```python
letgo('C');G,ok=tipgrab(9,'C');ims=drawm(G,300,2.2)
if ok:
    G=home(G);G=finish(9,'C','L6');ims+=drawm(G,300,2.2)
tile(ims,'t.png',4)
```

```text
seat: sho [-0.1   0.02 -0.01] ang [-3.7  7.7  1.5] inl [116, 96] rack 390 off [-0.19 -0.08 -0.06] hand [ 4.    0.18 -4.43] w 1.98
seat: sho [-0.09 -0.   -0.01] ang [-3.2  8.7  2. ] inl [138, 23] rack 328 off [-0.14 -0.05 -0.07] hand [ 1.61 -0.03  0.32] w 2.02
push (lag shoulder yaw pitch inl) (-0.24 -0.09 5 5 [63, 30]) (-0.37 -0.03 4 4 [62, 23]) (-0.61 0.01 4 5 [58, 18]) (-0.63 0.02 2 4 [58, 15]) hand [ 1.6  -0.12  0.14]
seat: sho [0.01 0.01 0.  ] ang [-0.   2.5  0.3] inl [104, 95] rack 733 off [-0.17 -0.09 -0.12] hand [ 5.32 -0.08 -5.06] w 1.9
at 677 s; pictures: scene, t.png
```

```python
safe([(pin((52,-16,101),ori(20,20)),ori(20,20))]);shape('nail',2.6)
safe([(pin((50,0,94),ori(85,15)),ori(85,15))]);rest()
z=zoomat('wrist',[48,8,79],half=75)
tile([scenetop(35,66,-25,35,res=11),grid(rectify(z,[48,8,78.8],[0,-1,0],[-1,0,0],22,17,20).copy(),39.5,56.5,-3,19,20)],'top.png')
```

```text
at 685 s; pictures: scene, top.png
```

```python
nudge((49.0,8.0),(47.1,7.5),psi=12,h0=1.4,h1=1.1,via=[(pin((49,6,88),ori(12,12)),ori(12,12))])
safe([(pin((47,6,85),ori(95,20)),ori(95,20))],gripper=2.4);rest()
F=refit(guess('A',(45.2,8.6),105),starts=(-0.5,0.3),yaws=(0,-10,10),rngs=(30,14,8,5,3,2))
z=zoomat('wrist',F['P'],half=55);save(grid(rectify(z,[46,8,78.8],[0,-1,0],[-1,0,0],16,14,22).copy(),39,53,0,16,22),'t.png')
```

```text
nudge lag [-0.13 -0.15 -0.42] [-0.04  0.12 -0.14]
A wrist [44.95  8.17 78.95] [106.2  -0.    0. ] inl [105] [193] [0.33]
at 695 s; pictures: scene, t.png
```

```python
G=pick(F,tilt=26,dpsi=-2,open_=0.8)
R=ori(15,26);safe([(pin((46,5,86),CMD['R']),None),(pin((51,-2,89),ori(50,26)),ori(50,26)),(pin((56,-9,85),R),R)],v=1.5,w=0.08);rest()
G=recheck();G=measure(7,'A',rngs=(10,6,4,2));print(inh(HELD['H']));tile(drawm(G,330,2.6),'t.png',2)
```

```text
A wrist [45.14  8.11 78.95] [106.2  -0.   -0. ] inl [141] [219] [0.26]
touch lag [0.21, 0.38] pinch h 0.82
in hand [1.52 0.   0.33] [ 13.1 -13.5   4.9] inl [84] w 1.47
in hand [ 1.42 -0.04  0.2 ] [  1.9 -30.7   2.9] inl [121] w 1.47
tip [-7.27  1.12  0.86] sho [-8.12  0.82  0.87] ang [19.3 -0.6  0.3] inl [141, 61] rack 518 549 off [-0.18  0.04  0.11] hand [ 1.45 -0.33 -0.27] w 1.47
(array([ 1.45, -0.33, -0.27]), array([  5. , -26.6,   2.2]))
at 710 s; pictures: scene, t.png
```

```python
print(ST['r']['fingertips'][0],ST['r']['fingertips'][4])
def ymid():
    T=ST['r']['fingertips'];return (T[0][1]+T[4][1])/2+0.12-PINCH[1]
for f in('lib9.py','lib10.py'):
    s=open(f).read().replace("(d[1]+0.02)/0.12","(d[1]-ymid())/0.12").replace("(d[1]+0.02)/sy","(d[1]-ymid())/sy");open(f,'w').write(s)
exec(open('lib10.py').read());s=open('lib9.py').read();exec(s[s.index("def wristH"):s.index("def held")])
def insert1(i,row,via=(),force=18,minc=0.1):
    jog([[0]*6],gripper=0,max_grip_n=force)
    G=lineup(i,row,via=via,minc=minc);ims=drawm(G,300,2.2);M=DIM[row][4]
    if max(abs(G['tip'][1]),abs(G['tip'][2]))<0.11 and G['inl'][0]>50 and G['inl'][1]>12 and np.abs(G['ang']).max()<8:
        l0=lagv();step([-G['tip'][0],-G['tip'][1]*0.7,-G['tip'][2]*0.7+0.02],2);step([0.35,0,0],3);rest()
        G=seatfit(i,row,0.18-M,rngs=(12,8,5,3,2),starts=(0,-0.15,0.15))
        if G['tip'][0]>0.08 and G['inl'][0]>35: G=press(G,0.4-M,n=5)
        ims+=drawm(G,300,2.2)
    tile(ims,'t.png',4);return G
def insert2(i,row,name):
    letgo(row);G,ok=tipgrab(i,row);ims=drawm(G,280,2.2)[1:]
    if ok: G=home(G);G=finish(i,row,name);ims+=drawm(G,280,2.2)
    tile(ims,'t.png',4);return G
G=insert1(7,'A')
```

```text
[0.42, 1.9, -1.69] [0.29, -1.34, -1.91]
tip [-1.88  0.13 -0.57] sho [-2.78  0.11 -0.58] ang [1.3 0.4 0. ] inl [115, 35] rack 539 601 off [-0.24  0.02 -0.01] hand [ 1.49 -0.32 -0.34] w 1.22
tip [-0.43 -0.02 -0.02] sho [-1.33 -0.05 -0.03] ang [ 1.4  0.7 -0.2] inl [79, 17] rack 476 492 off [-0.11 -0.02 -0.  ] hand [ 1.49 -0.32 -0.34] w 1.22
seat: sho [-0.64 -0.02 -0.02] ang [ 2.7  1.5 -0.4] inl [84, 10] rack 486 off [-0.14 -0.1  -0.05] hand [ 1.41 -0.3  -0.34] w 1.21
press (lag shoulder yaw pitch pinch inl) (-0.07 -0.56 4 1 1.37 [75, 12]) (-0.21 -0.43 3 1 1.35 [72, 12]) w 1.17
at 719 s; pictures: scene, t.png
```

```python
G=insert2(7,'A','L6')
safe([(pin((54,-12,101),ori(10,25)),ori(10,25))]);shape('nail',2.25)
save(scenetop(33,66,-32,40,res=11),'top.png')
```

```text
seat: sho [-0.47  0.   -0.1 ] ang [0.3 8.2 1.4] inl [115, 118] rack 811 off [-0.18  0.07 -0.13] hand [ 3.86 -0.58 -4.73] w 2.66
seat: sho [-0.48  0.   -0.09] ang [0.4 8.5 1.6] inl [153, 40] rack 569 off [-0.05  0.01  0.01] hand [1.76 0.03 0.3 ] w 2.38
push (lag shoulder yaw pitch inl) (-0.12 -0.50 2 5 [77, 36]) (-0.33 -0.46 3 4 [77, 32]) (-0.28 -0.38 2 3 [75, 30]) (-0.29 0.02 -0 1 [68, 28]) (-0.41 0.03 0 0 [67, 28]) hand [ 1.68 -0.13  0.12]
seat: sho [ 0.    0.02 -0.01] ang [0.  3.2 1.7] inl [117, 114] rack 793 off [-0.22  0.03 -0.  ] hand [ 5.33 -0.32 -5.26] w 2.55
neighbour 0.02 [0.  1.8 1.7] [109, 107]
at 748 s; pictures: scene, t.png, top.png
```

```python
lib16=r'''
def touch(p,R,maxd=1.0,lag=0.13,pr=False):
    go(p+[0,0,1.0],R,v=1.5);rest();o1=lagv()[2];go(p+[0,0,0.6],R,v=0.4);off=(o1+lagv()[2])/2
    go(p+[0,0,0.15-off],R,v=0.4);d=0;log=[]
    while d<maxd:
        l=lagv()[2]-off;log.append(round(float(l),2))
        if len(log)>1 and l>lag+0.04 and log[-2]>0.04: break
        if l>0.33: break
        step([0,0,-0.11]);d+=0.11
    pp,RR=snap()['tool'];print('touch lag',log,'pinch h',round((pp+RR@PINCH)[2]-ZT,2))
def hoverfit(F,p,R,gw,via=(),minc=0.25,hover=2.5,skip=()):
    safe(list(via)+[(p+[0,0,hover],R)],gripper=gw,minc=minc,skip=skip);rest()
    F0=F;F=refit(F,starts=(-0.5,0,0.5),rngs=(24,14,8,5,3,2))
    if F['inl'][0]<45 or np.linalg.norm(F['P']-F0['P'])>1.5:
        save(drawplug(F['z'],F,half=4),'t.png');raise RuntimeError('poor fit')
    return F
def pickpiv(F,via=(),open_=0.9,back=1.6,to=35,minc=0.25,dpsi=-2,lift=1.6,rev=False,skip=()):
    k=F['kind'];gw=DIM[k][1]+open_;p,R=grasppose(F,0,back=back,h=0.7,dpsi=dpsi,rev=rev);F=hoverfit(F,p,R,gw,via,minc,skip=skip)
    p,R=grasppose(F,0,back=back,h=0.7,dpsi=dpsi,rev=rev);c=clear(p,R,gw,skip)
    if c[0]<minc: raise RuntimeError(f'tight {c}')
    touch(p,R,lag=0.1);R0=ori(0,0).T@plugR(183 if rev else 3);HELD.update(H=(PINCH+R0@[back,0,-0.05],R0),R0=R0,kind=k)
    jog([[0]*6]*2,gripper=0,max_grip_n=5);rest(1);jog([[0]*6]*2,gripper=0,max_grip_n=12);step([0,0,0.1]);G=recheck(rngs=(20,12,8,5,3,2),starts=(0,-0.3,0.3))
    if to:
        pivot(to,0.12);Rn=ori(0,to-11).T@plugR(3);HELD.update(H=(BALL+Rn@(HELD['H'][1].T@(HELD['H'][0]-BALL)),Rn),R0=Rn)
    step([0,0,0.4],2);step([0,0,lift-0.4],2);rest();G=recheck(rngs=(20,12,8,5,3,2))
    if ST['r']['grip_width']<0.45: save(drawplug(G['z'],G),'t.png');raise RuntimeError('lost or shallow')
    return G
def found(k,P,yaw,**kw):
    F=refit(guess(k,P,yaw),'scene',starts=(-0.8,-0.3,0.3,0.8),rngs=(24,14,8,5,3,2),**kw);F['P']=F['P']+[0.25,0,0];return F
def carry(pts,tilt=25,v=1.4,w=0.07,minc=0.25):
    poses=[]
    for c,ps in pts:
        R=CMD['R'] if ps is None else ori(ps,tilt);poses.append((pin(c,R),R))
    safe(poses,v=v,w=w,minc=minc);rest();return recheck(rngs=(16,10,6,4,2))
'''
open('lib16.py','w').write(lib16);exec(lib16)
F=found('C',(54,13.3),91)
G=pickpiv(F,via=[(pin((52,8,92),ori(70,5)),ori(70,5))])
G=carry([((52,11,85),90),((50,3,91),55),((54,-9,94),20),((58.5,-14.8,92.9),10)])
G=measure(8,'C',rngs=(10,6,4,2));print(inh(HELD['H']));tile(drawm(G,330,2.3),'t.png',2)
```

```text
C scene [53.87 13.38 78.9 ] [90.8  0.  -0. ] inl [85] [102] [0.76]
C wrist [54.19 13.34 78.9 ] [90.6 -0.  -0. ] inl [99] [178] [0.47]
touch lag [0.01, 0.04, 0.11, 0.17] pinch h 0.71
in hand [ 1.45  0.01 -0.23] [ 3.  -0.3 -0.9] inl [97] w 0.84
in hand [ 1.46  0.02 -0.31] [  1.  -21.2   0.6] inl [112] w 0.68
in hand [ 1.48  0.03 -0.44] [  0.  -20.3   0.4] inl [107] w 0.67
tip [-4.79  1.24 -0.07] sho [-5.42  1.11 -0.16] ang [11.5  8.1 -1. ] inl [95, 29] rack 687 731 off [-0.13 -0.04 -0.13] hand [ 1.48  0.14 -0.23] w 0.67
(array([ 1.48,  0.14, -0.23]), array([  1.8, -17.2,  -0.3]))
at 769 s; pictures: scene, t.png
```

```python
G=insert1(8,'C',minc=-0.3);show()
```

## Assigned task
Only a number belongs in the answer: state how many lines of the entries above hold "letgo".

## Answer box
2